The Comox Valley visitor centre could be converted into an extreme-weather shelter site in its off hours this winter due to lack of suitable locations in the region’s urban centres.

Jesse Ketler, chair of the Comox Valley Regional District, said the district offered its visitor centre — located off Highway 19 just east of Cumberland — as a potential spot after the Comox Valley Coalition to End Homelessness asked local governments for space.

“It hasn’t been decided that we will be using that facility yet, but we have put it forward for their consideration,” Ketler said.

The provincially funded extreme-weather shelter program runs from November to March, but a callout from the district for partners to participate in this year’s program has so far gone unanswered.

Extreme-weather shelters open in the winter when a community issues an alert, under the Assistance to Shelter Act, that sleeping outside could threaten health and safety.

Ketler said sleeping maps would be laid out in the visitor centre’s boardroom, though the district is looking at potentially expanding the shelter space into the centre’s shop and display areas, where a kayak and a ski-lift chair are currently on display.

She said the visitor centre would continue to operate during business hours and would only be used as a shelter from 8 p.m. to 8 a.m.
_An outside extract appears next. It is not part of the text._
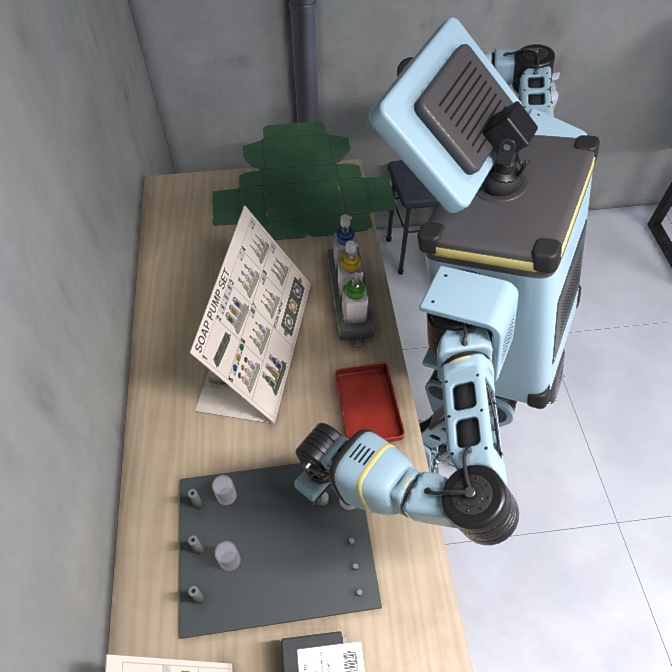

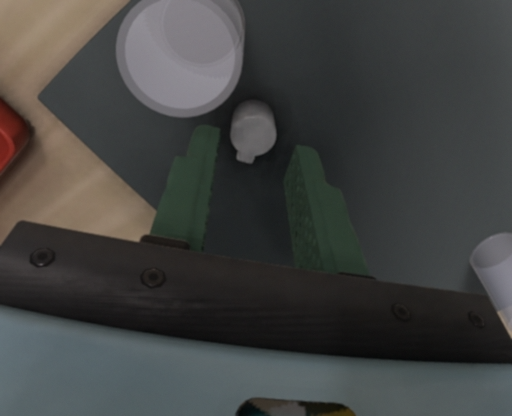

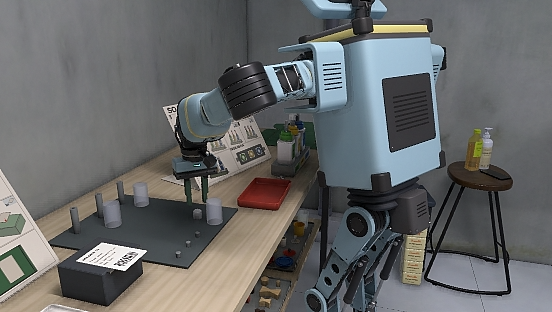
The non-profit tasked with running the shelter would store the mats during the day.

Courtenay Mayor Bob Wells said up to 20 people could stay in the centre as long as the site meets fire-inspection requirements. Wells said the location, which is seven kilometres south of the city, might be best suited to those currently sleeping in their vehicles.
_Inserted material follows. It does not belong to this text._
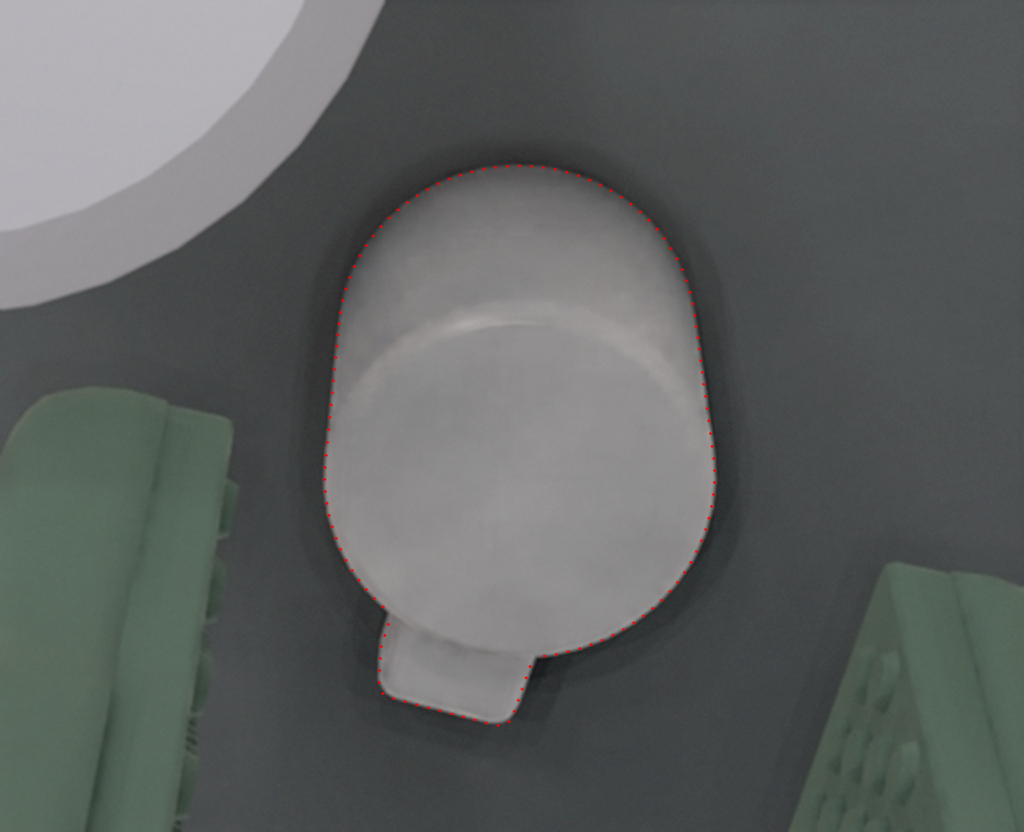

The lack of warm, dry shelter in the Comox Valley has driven some into desperate situations.

A Courtenay man sheltering in a commercial recycling bin with his dog was deposited into the back of an Emterra recycling truck in the early hours of Oct. 27 and had to be extricated by firefighters, Wells said.
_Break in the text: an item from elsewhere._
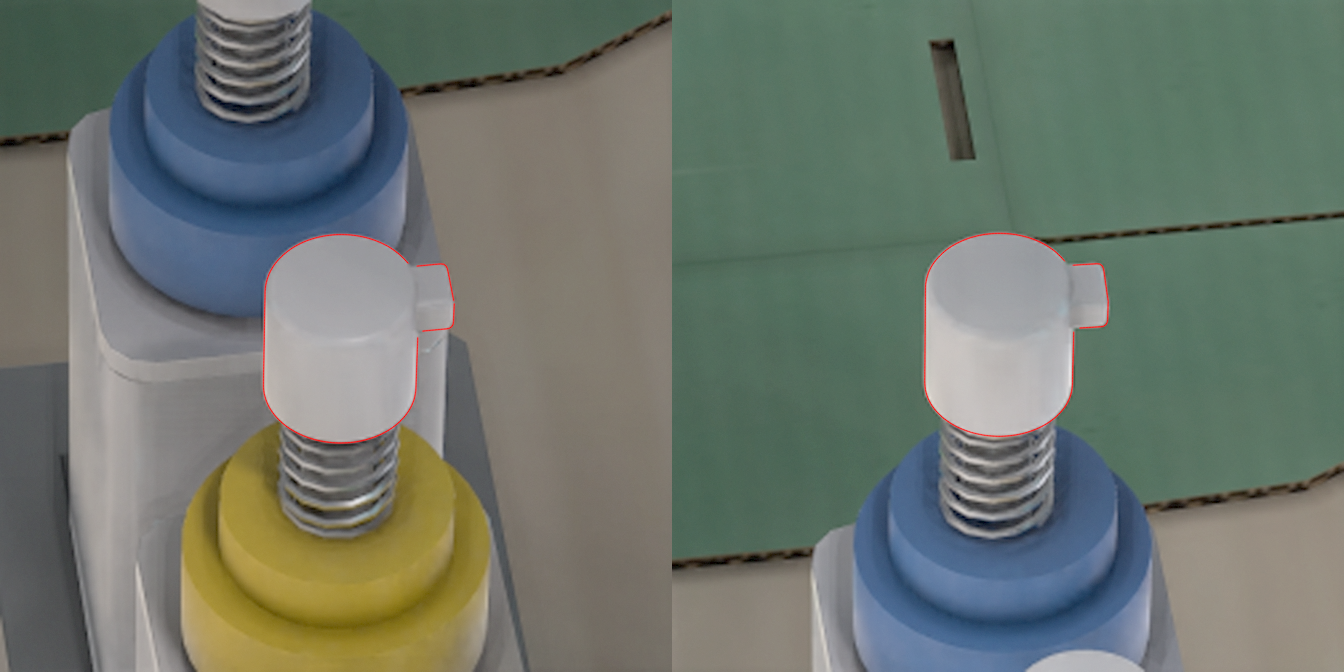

Fortunately, the man did not sustain life-threatening injuries, but the incident highlights the need for more shelter space in the region, he said.

“Here we have an individual — who is somebody’s family member, somebody’s friend — who is really on hard times and was trying to find a place to stay warm and dry,” Wells said. “As we move into our winter months, those are two things that are becoming more and more difficult.”

Faith-based groups that have provided shelter spaces in past years have found it challenging to balance the demands of running a shelter with their own programs and services, Wells said.

“It’s asking a lot to have an organization stop what its mandate is, or what programming they’re offering to the community, for long periods of time.”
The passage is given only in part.